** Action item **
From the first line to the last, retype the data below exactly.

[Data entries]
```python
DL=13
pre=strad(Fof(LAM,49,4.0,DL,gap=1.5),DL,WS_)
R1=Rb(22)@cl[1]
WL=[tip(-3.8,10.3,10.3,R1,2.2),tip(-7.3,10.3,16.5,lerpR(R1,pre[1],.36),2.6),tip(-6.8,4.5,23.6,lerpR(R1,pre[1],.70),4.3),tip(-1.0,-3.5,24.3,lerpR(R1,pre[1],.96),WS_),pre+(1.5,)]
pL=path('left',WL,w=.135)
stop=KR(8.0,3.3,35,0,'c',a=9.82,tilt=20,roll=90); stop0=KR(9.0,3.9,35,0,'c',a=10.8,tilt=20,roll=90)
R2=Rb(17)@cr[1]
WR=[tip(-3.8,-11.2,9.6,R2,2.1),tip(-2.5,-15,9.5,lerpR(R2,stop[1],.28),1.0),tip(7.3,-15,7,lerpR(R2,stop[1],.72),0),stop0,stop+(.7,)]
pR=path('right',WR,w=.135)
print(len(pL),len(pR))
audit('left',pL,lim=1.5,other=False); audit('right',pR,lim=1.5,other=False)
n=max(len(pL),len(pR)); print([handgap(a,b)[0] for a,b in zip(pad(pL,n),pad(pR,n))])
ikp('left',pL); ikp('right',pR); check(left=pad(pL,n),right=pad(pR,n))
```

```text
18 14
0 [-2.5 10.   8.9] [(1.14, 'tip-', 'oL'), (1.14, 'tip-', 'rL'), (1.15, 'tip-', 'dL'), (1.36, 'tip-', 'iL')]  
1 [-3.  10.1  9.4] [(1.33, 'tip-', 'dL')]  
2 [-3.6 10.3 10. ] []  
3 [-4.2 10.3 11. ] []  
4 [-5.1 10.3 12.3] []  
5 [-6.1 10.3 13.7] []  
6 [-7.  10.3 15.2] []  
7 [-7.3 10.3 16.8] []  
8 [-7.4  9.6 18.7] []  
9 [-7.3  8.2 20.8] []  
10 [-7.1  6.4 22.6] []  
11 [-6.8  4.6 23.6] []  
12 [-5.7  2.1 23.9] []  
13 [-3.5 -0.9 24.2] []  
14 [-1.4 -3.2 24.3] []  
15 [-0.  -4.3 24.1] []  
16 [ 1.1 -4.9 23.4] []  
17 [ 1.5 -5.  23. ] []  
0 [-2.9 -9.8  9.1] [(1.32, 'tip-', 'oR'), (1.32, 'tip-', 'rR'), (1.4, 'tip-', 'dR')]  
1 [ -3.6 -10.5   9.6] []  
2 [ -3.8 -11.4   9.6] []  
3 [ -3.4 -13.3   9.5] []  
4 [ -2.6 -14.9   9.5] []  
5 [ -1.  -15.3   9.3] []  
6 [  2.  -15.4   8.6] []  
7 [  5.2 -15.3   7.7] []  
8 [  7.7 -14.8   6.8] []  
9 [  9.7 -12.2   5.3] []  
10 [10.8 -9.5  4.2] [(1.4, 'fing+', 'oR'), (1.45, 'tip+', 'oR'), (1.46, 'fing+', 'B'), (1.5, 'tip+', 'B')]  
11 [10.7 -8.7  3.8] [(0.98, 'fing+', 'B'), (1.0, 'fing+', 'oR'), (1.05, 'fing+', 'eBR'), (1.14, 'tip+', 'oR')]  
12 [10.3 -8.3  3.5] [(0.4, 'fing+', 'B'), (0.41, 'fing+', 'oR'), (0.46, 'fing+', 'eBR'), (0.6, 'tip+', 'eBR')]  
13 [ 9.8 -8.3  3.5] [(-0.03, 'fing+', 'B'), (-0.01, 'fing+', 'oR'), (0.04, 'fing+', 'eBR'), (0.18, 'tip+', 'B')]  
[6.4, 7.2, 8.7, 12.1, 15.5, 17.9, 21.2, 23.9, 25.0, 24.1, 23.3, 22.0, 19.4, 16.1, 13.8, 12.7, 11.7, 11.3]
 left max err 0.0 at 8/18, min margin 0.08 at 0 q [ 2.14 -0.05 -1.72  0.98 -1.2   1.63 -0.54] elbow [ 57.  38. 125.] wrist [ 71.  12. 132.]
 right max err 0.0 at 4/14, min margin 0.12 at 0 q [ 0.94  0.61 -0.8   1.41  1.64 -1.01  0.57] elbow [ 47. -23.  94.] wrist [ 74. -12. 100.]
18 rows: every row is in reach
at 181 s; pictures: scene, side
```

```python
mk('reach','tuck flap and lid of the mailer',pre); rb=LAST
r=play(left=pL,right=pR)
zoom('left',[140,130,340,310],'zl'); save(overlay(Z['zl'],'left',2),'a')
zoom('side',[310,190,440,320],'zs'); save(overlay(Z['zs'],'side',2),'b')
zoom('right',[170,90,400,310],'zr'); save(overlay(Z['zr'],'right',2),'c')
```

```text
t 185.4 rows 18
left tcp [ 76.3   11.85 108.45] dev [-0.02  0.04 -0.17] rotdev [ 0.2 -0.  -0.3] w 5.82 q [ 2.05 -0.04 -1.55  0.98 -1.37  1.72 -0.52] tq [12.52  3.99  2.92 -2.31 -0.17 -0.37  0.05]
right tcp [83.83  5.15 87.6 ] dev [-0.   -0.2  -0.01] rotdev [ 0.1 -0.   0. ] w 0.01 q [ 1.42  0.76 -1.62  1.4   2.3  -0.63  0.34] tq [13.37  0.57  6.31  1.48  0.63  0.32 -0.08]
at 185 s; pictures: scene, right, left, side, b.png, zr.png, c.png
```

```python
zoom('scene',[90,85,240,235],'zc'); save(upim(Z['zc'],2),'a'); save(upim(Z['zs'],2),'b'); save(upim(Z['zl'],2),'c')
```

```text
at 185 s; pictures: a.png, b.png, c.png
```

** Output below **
```python
DL=13
pre=strad(Fof(LAM,49,4.0,DL,gap=1.5),DL,WS_)
R1=Rb(22)@cl[1]
WL=[tip(-3.8,10.3,10.3,R1,2.2),tip(-7.3,10.3,16.5,lerpR(R1,pre[1],.36),2.6),tip(-6.8,4.5,23.6,lerpR(R1,pre[1],.70),4.3),tip(-1.0,-3.5,24.3,lerpR(R1,pre[1],.96),WS_),pre+(1.5,)]
pL=path('left',WL,w=.135)
stop=KR(8.0,3.3,35,0,'c',a=9.82,tilt=20,roll=90); stop0=KR(9.0,3.9,35,0,'c',a=10.8,tilt=20,roll=90)
R2=Rb(17)@cr[1]
WR=[tip(-3.8,-11.2,9.6,R2,2.1),tip(-2.5,-15,9.5,lerpR(R2,stop[1],.28),1.0),tip(7.3,-15,7,lerpR(R2,stop[1],.72),0),stop0,stop+(.7,)]
pR=path('right',WR,w=.135)
print(len(pL),len(pR))
audit('left',pL,lim=1.5,other=False); audit('right',pR,lim=1.5,other=False)
n=max(len(pL),len(pR)); print([handgap(a,b)[0] for a,b in zip(pad(pL,n),pad(pR,n))])
ikp('left',pL); ikp('right',pR); check(left=pad(pL,n),right=pad(pR,n))
```

```text
18 14
0 [-2.5 10.   8.9] [(1.14, 'tip-', 'oL'), (1.14, 'tip-', 'rL'), (1.15, 'tip-', 'dL'), (1.36, 'tip-', 'iL')]  
1 [-3.  10.1  9.4] [(1.33, 'tip-', 'dL')]  
2 [-3.6 10.3 10. ] []  
3 [-4.2 10.3 11. ] []  
4 [-5.1 10.3 12.3] []  
5 [-6.1 10.3 13.7] []  
6 [-7.  10.3 15.2] []  
7 [-7.3 10.3 16.8] []  
8 [-7.4  9.6 18.7] []  
9 [-7.3  8.2 20.8] []  
10 [-7.1  6.4 22.6] []  
11 [-6.8  4.6 23.6] []  
12 [-5.7  2.1 23.9] []  
13 [-3.5 -0.9 24.2] []  
14 [-1.4 -3.2 24.3] []  
15 [-0.  -4.3 24.1] []  
16 [ 1.1 -4.9 23.4] []  
17 [ 1.5 -5.  23. ] []  
0 [-2.9 -9.8  9.1] [(1.32, 'tip-', 'oR'), (1.32, 'tip-', 'rR'), (1.4, 'tip-', 'dR')]  
1 [ -3.6 -10.5   9.6] []  
2 [ -3.8 -11.4   9.6] []  
3 [ -3.4 -13.3   9.5] []  
4 [ -2.6 -14.9   9.5] []  
5 [ -1.  -15.3   9.3] []  
6 [  2.  -15.4   8.6] []  
7 [  5.2 -15.3   7.7] []  
8 [  7.7 -14.8   6.8] []  
9 [  9.7 -12.2   5.3] []  
10 [10.8 -9.5  4.2] [(1.4, 'fing+', 'oR'), (1.45, 'tip+', 'oR'), (1.46, 'fing+', 'B'), (1.5, 'tip+', 'B')]  
11 [10.7 -8.7  3.8] [(0.98, 'fing+', 'B'), (1.0, 'fing+', 'oR'), (1.05, 'fing+', 'eBR'), (1.14, 'tip+', 'oR')]  
12 [10.3 -8.3  3.5] [(0.4, 'fing+', 'B'), (0.41, 'fing+', 'oR'), (0.46, 'fing+', 'eBR'), (0.6, 'tip+', 'eBR')]  
13 [ 9.8 -8.3  3.5] [(-0.03, 'fing+', 'B'), (-0.01, 'fing+', 'oR'), (0.04, 'fing+', 'eBR'), (0.18, 'tip+', 'B')]  
[6.4, 7.2, 8.7, 12.1, 15.5, 17.9, 21.2, 23.9, 25.0, 24.1, 23.3, 22.0, 19.4, 16.1, 13.8, 12.7, 11.7, 11.3]
 left max err 0.0 at 8/18, min margin 0.08 at 0 q [ 2.14 -0.05 -1.72  0.98 -1.2   1.63 -0.54] elbow [ 57.  38. 125.] wrist [ 71.  12. 132.]
 right max err 0.0 at 4/14, min margin 0.12 at 0 q [ 0.94  0.61 -0.8   1.41  1.64 -1.01  0.57] elbow [ 47. -23.  94.] wrist [ 74. -12. 100.]
18 rows: every row is in reach
at 181 s; pictures: scene, side
```

```python
mk('reach','tuck flap and lid of the mailer',pre); rb=LAST
r=play(left=pL,right=pR)
zoom('left',[140,130,340,310],'zl'); save(overlay(Z['zl'],'left',2),'a')
zoom('side',[310,190,440,320],'zs'); save(overlay(Z['zs'],'side',2),'b')
zoom('right',[170,90,400,310],'zr'); save(overlay(Z['zr'],'right',2),'c')
```

```text
t 185.4 rows 18
left tcp [ 76.3   11.85 108.45] dev [-0.02  0.04 -0.17] rotdev [ 0.2 -0.  -0.3] w 5.82 q [ 2.05 -0.04 -1.55  0.98 -1.37  1.72 -0.52] tq [12.52  3.99  2.92 -2.31 -0.17 -0.37  0.05]
right tcp [83.83  5.15 87.6 ] dev [-0.   -0.2  -0.01] rotdev [ 0.1 -0.   0. ] w 0.01 q [ 1.42  0.76 -1.62  1.4   2.3  -0.63  0.34] tq [13.37  0.57  6.31  1.48  0.63  0.32 -0.08]
at 185 s; pictures: scene, right, left, side, b.png, zr.png, c.png
```

```python
zoom('scene',[90,85,240,235],'zc'); save(upim(Z['zc'],2),'a'); save(upim(Z['zs'],2),'b'); save(upim(Z['zl'],2),'c')
```

```text
at 185 s; pictures: a.png, b.png, c.png
```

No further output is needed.